On Tuesday, Johnson refused to back under fire UK ambassador to Washington Kim Darroch. The following morning, Darroch resigned and reportedly cited Johnson's refusal to guarantee his support as a factor. Hunt handled it with more assurance, giving full backing to Darroch.

Johnson's squirming contained echoes of the way he imperilled Nazanin Zaghari-Ratcliffe, the British woman in jail in Iran, during his time as foreign secretary and raises more questions about his suitability for high office.

This made the Neil interviews on Friday more important. Neither candidate was able to capitalise, though, as Neil undermined Hunt's claims about the funding he secured for NHS during his time as health secretary and exposed Johnson's poor grasp of the details around Brexit.

Tighter contest weakens Johnson's mandate

Johnson's supporters won't have been inspired by their man's performance in front of Neil. But they will have seen little to persuade them to switch to Hunt. That voting is slower than expected among Tories, however, does indicate that Johnson's victory might not be as emphatic as anticipated.

He would love to secure the 70-79% that's the current favourite [2.24] because that would give him a firm mandate. However, 60-69% [2.64] could be the better bet and if it were to drop to 50-59% [12.0] he would begin his premiership looking very shaky indeed.

The events of the past week shouldn't cost Johnson victory in this leadership contest but they do suggest he will be an embattled leader and that his time in office could be shorter than he hopes.

Labour's bad week ends with poll boost

Jeremy Corbyn close up 1280.jpg

Of course, one of the things the next PM will have going for him is the paucity of the opposition.
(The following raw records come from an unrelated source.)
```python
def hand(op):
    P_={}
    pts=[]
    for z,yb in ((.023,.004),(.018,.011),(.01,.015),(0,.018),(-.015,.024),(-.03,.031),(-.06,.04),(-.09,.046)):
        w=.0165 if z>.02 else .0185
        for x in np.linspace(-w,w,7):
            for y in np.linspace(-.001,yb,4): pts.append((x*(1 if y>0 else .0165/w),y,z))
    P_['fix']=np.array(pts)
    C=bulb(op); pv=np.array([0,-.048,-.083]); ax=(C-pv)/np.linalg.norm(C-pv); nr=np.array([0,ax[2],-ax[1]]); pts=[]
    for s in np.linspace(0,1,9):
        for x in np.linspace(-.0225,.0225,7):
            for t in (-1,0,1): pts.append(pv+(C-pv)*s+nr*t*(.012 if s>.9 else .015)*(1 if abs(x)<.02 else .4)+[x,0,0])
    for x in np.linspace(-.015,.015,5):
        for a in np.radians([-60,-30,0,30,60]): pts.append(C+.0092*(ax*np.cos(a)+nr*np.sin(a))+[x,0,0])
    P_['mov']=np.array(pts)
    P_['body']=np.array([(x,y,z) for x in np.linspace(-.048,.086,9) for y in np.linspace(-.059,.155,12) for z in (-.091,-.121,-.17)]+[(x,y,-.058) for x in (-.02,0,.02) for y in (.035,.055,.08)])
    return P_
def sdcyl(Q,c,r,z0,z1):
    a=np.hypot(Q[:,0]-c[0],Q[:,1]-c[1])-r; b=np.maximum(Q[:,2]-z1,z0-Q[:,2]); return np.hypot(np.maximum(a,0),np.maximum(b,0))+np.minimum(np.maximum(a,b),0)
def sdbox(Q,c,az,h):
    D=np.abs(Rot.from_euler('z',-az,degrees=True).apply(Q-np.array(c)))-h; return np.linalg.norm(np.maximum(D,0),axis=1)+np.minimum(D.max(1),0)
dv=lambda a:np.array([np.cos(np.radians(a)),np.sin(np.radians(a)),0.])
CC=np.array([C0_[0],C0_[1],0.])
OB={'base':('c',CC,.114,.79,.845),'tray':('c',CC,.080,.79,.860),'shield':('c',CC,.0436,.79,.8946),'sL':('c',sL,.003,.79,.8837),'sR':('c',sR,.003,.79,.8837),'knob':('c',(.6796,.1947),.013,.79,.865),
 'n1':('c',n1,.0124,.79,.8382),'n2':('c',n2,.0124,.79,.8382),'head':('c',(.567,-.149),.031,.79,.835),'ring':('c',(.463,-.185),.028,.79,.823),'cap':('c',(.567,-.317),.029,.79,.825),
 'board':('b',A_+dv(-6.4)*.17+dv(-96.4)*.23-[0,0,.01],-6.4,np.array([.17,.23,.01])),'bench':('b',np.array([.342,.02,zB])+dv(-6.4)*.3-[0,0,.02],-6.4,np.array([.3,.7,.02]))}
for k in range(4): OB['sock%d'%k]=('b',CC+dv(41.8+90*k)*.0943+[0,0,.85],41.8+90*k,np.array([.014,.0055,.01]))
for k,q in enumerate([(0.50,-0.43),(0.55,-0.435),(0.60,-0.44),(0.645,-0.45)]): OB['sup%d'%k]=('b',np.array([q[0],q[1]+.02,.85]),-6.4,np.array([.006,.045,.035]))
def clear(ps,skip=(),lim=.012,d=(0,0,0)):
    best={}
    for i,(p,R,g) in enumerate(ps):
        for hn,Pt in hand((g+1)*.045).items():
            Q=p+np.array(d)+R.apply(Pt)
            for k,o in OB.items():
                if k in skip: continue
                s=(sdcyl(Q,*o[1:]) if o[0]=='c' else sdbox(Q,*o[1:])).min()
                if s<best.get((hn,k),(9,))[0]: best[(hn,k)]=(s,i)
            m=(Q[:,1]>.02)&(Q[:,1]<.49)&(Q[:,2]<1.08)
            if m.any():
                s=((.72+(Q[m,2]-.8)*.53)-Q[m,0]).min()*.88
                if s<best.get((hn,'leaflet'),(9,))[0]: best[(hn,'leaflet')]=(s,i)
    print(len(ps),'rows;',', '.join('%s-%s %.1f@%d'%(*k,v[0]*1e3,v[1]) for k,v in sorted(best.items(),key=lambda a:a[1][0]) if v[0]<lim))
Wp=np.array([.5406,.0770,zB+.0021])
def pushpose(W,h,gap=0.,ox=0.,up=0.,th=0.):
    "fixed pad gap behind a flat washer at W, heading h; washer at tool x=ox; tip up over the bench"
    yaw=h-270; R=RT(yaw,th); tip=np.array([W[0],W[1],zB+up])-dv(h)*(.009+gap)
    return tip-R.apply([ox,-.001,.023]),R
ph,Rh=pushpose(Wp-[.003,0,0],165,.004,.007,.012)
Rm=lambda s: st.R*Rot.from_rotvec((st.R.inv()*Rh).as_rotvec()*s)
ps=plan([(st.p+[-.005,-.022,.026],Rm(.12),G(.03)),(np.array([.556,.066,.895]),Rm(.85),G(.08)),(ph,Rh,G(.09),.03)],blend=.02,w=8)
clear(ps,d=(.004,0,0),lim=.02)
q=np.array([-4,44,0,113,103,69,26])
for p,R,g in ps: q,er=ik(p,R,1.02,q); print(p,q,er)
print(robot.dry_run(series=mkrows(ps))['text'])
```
At least, that's the received wisdom. I've argued that bettors underestimate Labour. Still, it's difficult to believe the last few days haven't damaged the leader Jeremy Corbyn.

Corbyn is [2.84] to leave his post this year following Wednesday night's Panorama documentary which contained further claims of antisemitism in Labour and the party's failure to tackle the problem.

The price is very close to the [2.8] on Labour winning the next general election. Anyone considering getting involved in that market should take note of this poll from Survation – the firm that correctly called the outcome of the 2017 general election – from the end of this week:

It's [1.86] on the Exchange that there'll be a general election before Brexit happens. On Friday, both Johnson and Hunt said the UK would be out of the European Union by Christmas. A no deal Brexit this year – which neither candidate rules out – is [3.3].

The irony for Labour is that as their polling improves the likelihood of the next PM going to the people recedes. But bettors still make 2019 the [2.34] favourite in the year of next general election market.